Typus und Gestaltung des vorliegenden Corpus Christi mit seinem sinnlichen Naturalismus des Leibes sind eng von flämischen Formvorstellungen geprägt, jedoch sind die Einzelformen nicht übersteigert und wölbend bewegt modelliert, wie sie die flämisch geprägten Kruzifixe des Georg Petel zeigen, der die Christusfiguren des Peter Paul Rubens in die Skulptur übersetzt hat. Es besteht vielmehr eine enge Verwandtschaft zu einer kleinen Gruppe von Kruzifixen, die Matthieu van Beveren zugeschrieben sind (u.a. Elfenbein-Kruzifix im Musée Royal des Beaux-Arts, Antwerpen, Buchsbaum-Kruzifix im Museum Vleeshuis, Antwerpen, Elfenbein-Kruzifix in der Sakristei von St. Carolus Borromäus, Antwerpen sowie den bei Lempertz, A 1182, Los 87 und Sotheby’s, London, 9. 7. 2015, Los 172 versteigerten Elfenbein-Kruzifixen). Christian Theuerkauff hat Erstere in seinen „Anmerkungen zum Werk des Antwerpener Bildhauers Matthieu van Beveren (um 1630–1690)“ in: Oud Holland 89, no.1, 1975, S. 19-62, einer stilkritischen Untersuchung unterzogen. In der „Addenda to the Small-Scale Sculpture of Matthieu van Beveren of Antwerp“ ist auch unser Stück zum Vergleich aufgeführt.
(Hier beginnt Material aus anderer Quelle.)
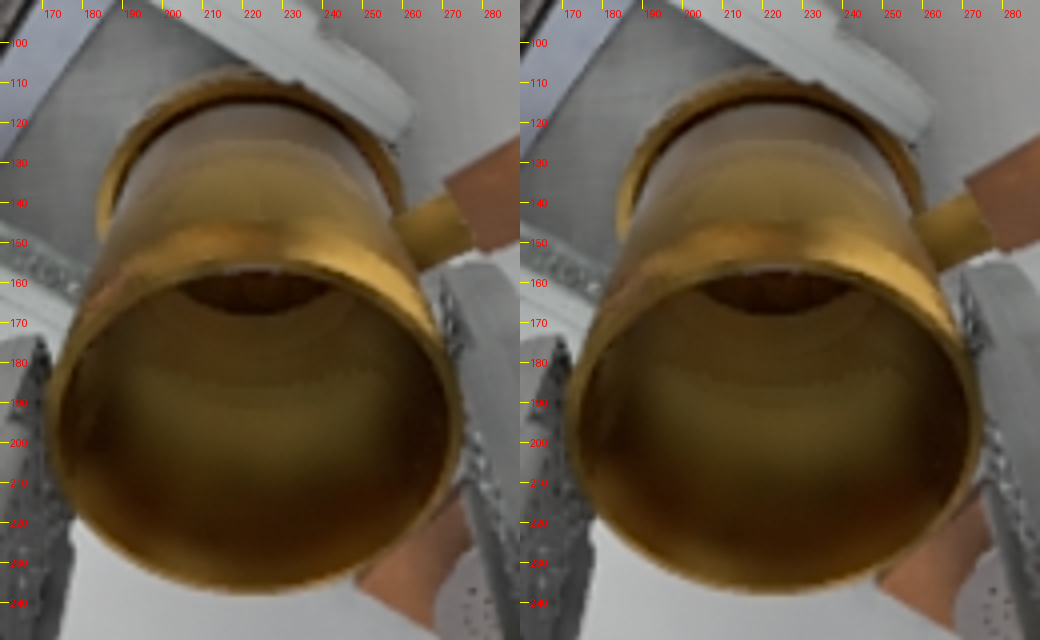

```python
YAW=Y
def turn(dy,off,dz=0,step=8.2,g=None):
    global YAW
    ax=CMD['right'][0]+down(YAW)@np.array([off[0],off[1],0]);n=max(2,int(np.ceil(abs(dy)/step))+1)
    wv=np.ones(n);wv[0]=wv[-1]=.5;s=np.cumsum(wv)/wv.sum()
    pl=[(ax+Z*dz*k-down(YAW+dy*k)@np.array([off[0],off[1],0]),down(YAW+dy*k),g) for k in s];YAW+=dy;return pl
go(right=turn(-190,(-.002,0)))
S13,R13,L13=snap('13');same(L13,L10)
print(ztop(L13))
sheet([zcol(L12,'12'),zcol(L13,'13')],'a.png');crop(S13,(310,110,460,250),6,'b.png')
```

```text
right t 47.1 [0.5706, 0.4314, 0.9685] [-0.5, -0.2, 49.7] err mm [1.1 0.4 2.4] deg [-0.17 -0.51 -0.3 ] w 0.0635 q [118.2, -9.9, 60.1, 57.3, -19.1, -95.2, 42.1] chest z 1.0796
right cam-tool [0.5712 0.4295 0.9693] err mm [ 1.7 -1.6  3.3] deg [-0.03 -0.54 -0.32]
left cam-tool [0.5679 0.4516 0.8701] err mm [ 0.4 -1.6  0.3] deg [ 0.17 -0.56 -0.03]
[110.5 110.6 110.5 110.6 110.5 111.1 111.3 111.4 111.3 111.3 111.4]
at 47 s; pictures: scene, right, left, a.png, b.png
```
Matthieu van Beveren gehörte in Antwerpen zu den führenden flämischen Bildschnitzern seiner Zeit. In seiner Heimatstadt Antwerpen erhielt er seine Ausbildung bei Pieter Verbruggen. 1650 wird er in die Lukasgilde von Antwerpen aufgenommen. Von ihm und seiner Werkstatt sind sowohl Monumentalfiguren in Stein und Holz bekannt als auch kleinformatige Figuren in Bronze, Terrakotta, Holz und eben Elfenbein. Zu seinen bedeutendsten Werken zählt die Elfenbeinskulptur „Amor auf einem Löwen“ im Metropolitan Museum, New York, und die Pietà im Musées royaux d’art et d’histoire, Brüssel.

Gleichmäßige Patina, leichte Verschmutzungen im Bereich der Hinterschneidungen. Der Struktur des Elfenbein entsprechende sehr feine, eingedunkelte Haarrisse und leichte Vergilbung auf der Rückseite durch die fehlende – für die Bewahrung des Zahnbeins eigentlich notwendige – Lichteinwirkung. Beim rechten Fuß Christi wurde der große Zeh wieder angesetzt, die mittleren drei Zehen sind alt ergänzt. Bei der rechten Hand Christi wurden Daumen und drei Finger wieder angeklebt, der Zeigefinger ist abgebrochen. Das Lendentuch weist auf der rechten Seite Christi, d.h. vom Betrachter aus links gesehen, eine Fehlstelle auf; dieser Teil des Tuches wurde alt ergänzt. Ansonsten von schöner Erhaltung.